Bunch of people lost money. Some of them got rich. Booze is good and gambling is fun and it’s ok to blow their own money on exactly the things that everyone else blows their money on.

(This hits on the idea of “accredited investor,” and I have such a hard time not calling out that it’s a mechanism for already-rich people to participate in every deal that could make not-rich people rich. And that there are very few other ways to earn a fortune when you only have $10k in the bank. I lost my dad’s $11k when mt Gox exploded, which is objectively stupid. Meanwhile my friend is now a multi millionaire simply because he didn’t lose his coins and didn’t sell them. Was he stupid? Did I blow my money on gambling, but he was just lucky?)

Didn’t mean to rant, but it is what it is. You’re not wrong though.



The accredited investor rules aren't what's locking out individuals from getting the deals that are actually worth something. Those deals are already buttoned up by the connected VC folks. Look at the endless string of ponzis that get advertised to a typical doctor or dentist, that's all you're missing out on.

I agree that the rules are overly crude and that in principle there should be some more equitable way to achieve the same way. But I'm also very confident that those rules have stopped a lot of people losing all their money and killing themselves.

> Meanwhile my friend is now a multi millionaire simply because he didn’t lose his coins and didn’t sell them. Was he stupid? Did I blow my money on gambling, but he was just lucky?

Yes. You both did a stupid gamble and one of you got lucky for now. There's no broader lesson to take from that.


> Ah yes, it’s completely fair that the only people who should be morally allowed to participate in the financial apparatus that sometimes leads to getting rich, are the people who are already rich.

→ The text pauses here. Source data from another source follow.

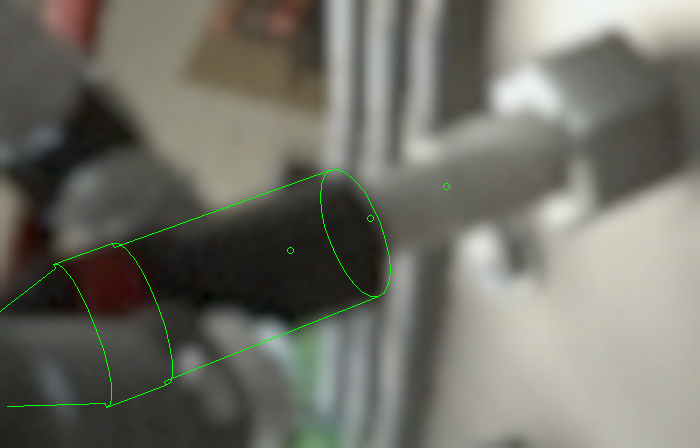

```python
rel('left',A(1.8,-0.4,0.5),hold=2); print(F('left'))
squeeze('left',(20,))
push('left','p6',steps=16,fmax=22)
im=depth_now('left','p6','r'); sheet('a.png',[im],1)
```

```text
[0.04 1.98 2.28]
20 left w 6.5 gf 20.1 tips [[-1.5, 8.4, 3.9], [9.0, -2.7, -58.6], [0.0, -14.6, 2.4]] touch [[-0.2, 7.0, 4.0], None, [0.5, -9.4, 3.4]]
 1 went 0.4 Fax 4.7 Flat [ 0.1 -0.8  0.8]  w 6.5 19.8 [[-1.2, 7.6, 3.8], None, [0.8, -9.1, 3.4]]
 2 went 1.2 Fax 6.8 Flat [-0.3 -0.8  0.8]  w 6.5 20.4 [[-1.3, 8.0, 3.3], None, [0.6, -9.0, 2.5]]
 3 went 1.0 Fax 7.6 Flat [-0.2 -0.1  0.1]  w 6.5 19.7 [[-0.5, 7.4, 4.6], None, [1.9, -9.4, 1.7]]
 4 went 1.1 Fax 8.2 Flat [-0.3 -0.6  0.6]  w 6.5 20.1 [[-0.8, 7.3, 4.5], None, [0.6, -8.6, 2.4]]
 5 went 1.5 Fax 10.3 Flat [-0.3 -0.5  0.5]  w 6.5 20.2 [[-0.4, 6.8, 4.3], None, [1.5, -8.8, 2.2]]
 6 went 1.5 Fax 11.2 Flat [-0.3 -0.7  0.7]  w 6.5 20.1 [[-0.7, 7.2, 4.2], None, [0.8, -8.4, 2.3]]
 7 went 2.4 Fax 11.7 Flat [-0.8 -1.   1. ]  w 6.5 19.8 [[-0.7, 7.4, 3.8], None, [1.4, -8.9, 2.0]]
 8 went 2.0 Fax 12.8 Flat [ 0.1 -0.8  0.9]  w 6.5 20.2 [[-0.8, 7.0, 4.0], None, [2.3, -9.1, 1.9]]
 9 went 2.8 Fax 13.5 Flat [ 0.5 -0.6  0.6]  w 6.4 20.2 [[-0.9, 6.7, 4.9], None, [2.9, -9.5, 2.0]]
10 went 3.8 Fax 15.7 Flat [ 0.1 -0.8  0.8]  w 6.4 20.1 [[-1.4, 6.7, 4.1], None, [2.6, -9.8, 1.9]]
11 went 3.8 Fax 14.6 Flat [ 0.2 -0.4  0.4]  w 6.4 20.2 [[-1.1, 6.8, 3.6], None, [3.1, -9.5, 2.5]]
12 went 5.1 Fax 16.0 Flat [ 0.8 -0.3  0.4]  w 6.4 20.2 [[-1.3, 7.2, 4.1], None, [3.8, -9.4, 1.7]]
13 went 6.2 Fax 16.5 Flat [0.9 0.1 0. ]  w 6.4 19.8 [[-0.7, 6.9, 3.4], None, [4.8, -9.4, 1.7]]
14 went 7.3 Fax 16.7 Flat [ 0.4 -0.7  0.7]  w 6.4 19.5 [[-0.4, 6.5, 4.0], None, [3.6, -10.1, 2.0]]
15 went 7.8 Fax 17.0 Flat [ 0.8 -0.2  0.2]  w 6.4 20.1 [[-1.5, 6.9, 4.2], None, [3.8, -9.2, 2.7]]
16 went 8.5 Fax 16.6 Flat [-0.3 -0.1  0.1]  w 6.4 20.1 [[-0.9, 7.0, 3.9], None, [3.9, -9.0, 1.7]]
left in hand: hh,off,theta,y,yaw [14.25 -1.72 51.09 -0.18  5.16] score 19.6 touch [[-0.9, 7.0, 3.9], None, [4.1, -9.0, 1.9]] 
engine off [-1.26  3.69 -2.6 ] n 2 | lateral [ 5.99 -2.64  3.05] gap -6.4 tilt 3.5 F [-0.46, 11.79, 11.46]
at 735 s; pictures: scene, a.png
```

I agree with your overall point, but to be clear, we're talking about day trading. There's a lot of arguments you could have about banning casinos, pro and con, but "hey, some poor person might win big on the quarter slot machines" isn't a good argument.

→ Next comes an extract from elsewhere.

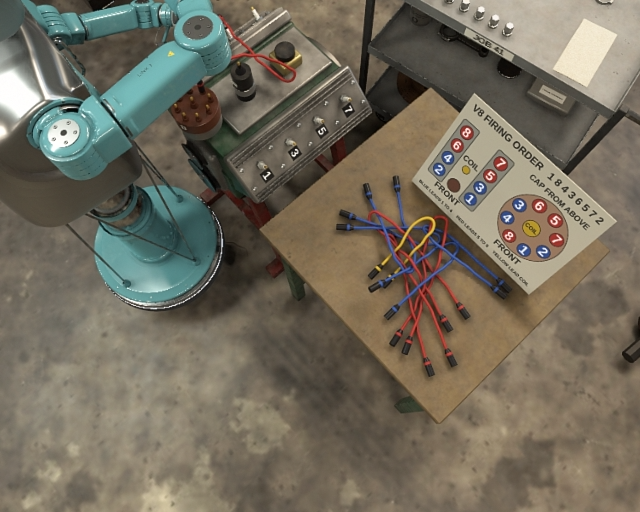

Also, the median "accredited investor" is a dentist from Topeka who's about to get suckered by an advance fee fraud. Being an accredited investor doesn't automatically give you access to good deals. There just isn't a pool of amazing investments out there hungry for capital but being stopped by investor protection laws. (But there is a pool of scams...)

(Note that I'm not saying that the system is good or fair or just; I'm just saying mechanically, accredited investor laws aren't the part of the system stopping you from getting rich.)


Accredited investor rules exist so that your average person isn’t scammed into penury from a fraudulent investment.

Accredited investors suck at due diligence as is, and Joe Everyman can barely understand their own bank statement, so those rules exist to prevent them from getting raked by extremely questionable investment offers.